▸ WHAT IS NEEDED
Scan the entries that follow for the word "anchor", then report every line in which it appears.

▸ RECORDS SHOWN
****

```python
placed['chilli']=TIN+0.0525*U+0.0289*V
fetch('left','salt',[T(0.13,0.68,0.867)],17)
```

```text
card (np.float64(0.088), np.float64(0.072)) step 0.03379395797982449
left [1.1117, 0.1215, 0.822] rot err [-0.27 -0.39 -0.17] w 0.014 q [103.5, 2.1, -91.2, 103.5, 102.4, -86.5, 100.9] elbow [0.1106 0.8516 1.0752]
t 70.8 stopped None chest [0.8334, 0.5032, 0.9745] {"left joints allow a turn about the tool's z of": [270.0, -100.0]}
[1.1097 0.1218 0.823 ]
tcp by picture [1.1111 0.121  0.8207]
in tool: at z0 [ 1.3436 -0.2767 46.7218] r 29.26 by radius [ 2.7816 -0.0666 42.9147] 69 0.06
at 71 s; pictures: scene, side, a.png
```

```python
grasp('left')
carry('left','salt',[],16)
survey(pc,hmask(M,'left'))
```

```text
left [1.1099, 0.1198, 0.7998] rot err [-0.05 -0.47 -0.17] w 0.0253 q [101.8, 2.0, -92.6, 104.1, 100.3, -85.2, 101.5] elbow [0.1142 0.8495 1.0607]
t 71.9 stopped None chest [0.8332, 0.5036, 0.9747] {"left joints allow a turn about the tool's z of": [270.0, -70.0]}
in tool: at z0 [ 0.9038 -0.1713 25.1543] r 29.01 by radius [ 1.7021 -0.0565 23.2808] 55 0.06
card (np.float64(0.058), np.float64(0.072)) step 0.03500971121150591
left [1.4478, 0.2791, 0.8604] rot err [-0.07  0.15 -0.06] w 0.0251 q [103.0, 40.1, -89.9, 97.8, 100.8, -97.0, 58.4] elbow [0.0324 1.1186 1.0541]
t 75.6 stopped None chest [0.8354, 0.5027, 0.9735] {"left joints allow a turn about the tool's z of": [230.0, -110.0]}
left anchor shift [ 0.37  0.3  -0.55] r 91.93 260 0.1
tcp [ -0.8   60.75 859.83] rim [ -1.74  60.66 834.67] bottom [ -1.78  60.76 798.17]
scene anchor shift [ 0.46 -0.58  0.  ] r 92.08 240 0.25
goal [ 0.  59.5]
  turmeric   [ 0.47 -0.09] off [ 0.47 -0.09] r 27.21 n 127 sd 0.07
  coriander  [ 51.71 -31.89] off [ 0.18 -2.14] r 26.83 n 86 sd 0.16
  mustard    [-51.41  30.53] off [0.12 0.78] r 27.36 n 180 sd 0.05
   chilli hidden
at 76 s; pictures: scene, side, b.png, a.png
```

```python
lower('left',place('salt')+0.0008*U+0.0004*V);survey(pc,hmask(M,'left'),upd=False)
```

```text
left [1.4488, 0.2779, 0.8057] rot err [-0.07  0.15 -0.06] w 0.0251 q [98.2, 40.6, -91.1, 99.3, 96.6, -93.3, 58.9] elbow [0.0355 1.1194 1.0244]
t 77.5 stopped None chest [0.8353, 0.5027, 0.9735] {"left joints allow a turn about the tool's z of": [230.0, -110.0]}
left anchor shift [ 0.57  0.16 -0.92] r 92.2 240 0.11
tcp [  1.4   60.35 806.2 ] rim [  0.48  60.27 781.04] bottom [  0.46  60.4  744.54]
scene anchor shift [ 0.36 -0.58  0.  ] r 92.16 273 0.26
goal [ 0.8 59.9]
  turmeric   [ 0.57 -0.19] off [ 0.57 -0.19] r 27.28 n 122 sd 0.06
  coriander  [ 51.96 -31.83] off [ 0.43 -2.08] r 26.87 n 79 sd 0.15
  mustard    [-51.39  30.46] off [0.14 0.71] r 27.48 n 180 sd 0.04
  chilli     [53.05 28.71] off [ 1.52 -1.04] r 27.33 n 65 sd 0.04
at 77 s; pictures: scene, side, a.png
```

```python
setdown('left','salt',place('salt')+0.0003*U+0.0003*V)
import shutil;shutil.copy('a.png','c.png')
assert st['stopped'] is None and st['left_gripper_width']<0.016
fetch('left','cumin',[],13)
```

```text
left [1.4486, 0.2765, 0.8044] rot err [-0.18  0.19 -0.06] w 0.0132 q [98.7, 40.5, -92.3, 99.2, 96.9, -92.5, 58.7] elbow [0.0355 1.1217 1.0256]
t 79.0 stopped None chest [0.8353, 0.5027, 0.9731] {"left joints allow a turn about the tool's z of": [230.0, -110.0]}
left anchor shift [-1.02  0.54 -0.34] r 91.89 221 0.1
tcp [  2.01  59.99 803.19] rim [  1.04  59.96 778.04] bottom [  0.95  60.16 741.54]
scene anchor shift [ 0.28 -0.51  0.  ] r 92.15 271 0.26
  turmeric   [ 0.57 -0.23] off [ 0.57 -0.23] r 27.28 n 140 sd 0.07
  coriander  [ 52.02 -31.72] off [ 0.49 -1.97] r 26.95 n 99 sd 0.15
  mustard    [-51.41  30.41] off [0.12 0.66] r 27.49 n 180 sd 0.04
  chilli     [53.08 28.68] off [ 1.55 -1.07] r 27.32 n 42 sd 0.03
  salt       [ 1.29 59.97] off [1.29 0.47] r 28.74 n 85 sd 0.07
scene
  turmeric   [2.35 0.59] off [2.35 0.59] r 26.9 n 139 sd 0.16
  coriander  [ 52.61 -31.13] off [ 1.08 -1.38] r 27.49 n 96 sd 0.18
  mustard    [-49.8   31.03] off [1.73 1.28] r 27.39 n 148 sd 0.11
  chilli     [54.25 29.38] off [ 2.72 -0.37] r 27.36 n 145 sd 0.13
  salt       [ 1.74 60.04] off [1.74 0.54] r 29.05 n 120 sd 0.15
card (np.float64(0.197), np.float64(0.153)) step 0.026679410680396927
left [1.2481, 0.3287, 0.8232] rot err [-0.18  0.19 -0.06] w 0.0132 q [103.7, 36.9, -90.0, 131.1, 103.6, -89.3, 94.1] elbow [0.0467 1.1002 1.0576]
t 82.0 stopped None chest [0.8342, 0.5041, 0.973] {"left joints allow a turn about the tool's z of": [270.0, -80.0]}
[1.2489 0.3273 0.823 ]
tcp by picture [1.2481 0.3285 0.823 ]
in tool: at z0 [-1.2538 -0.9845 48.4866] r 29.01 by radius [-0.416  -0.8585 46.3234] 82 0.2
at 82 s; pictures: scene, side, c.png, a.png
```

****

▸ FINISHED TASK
left anchor shift [ 0.37  0.3  -0.55] r 91.93 260 0.1
scene anchor shift [ 0.46 -0.58  0.  ] r 92.08 240 0.25
left anchor shift [ 0.57  0.16 -0.92] r 92.2 240 0.11
scene anchor shift [ 0.36 -0.58  0.  ] r 92.16 273 0.26
left anchor shift [-1.02  0.54 -0.34] r 91.89 221 0.1
scene anchor shift [ 0.28 -0.51  0.  ] r 92.15 271 0.26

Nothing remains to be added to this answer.